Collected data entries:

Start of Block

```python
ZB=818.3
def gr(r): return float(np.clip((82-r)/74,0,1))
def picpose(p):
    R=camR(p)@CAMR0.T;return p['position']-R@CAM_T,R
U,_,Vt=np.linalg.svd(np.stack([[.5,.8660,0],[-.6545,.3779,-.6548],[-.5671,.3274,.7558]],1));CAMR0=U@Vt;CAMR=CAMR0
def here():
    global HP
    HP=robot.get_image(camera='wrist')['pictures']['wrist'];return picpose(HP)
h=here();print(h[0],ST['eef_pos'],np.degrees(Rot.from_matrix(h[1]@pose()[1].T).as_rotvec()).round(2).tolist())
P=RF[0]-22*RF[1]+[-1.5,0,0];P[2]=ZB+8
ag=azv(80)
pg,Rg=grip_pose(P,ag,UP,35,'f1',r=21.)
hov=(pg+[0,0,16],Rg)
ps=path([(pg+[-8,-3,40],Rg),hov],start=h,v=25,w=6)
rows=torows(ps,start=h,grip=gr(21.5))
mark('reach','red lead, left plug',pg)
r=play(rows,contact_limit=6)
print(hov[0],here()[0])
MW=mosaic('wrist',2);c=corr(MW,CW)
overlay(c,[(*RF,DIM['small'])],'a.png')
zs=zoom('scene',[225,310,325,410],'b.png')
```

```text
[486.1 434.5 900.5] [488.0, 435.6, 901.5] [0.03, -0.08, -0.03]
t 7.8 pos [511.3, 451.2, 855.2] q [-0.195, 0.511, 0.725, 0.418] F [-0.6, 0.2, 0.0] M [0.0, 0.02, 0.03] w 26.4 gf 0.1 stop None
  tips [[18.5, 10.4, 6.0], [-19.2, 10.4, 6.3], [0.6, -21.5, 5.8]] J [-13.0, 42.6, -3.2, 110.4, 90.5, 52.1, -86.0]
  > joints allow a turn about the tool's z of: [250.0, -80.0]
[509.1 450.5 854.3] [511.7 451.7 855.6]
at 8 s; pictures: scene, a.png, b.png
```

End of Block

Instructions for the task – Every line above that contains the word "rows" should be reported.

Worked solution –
rows=torows(ps,start=h,grip=gr(21.5))
r=play(rows,contact_limit=6)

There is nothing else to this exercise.